Kynoth sat on the edge of a bluff overlooking the shore and the endless gray waves of the western sea. Half the houses and barns in the village were on fire. The villagers’ fishing boats waited at the docks in a small inlet beneath the bluff, and two much larger ships had been beached besides the boats. The ships had bright crimson sails adorned with the mark of a black serpent, and dual rows of oars jutting from either side. With their prows carved into snarling dragons, the longships looked like tigers crouching among sheep. 

“Sir Hugh,” said Maurus, “those are Aegonar warships.” 

“The Aegonar?” said Montigard. “What the devil are they doing here?”

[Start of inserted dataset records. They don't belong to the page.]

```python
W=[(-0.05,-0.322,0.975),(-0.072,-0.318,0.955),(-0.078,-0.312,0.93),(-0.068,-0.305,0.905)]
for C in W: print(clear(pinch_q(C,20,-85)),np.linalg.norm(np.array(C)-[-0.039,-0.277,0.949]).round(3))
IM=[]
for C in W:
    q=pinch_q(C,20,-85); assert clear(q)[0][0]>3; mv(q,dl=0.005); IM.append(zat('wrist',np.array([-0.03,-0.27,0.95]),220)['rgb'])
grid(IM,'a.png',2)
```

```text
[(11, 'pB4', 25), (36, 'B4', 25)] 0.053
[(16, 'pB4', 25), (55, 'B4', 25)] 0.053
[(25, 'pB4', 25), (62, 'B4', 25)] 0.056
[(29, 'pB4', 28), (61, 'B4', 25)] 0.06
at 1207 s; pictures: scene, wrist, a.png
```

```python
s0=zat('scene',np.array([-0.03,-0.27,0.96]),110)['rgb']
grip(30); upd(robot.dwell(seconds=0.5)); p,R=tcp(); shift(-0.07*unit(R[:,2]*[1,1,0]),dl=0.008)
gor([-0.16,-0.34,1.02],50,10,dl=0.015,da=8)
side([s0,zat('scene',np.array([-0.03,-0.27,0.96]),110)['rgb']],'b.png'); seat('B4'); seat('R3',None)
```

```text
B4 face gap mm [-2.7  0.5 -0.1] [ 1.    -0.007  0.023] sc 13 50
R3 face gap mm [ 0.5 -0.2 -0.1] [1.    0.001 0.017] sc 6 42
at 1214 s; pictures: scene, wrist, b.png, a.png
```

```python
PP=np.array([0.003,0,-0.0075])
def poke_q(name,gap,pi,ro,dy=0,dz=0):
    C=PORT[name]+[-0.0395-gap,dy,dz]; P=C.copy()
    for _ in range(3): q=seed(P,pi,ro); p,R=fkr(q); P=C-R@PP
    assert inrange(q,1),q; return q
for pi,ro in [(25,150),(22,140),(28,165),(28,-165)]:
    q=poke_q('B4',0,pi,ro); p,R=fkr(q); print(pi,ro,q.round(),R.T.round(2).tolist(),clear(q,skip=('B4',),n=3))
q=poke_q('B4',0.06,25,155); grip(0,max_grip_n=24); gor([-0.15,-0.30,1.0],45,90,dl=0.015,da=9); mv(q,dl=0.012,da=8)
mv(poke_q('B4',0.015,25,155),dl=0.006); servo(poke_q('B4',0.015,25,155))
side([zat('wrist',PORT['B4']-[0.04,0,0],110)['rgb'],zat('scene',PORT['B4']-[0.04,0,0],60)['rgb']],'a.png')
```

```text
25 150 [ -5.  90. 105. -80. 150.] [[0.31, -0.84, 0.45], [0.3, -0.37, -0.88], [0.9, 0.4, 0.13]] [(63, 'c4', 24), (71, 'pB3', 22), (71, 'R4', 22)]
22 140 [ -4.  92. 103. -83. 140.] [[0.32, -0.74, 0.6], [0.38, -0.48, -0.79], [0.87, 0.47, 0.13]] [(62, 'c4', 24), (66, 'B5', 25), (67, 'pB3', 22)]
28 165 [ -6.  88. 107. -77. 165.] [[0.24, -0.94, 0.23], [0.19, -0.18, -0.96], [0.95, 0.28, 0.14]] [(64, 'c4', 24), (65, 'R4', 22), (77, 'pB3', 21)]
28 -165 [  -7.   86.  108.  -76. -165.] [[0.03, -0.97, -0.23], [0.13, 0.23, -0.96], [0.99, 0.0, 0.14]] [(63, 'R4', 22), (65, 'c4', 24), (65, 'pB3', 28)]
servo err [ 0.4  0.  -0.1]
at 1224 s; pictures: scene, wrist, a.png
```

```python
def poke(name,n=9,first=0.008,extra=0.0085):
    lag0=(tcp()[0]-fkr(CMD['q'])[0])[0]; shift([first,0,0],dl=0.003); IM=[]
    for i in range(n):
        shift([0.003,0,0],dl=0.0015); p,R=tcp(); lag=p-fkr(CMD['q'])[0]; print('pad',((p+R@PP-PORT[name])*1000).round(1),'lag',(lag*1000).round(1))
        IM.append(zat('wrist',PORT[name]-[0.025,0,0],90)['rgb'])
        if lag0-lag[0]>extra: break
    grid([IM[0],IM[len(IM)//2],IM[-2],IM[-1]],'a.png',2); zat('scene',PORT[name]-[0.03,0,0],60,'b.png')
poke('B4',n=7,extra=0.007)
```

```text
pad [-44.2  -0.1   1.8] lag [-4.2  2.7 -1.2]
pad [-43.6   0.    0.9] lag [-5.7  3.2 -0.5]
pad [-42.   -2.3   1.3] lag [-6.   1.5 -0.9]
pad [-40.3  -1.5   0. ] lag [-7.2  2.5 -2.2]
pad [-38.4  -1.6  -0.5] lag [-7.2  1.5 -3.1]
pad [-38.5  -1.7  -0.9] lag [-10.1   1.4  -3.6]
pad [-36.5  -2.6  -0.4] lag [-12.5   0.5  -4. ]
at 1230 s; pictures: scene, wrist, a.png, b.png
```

“Taking advantage of the Great Rising, I suspect,” said Hugh. “No doubt they think us distracted by the runedead, and hope to seize some slaves and loot while our backs are turned. Well, they will soon learn their folly! Montigard! Into the village!” 

Montigard raised his trumpet and blew a series of blasts, and the horsemen trotted forward, Hugh at their head.

And as they did, the Aegonar emerged from the village, howling battle cries. 

They were tall men, clad in armor of steel scales, shields on their left arms and broadswords or crescent-bladed axes in their right fists. Spiked helms rested on their heads, and bushy red beards concealed their faces. The Aegonar sprinted, bellowing curses. They were a terrifying sight, but a thrill of elation filled Hugh. The Aegonar attacked in a ragged line, without formation, without discipline. 

And one charge of horsemen could sweep them aside.

"Charge!" roared Hugh, raising his lance over his head.

Montigard blew another blast, and the horsemen surged forward, the knights and armsmen lowering their lances. Hugh's lance felt like an extension of his arm as he lowered the point.

An instant later the riders crashed into the Aegonar. Hugh drove his lance along the neck of an Aegonar, and the man's head vanished in a crimson spray. The warrior toppled, and Hugh shifted his lance. His weapon struck the chest of another Aegonar with enough force to drive the man to the ground, and the impact wrenched the lance from his hand. Hugh drew his sword with a steely hiss and sought another foe.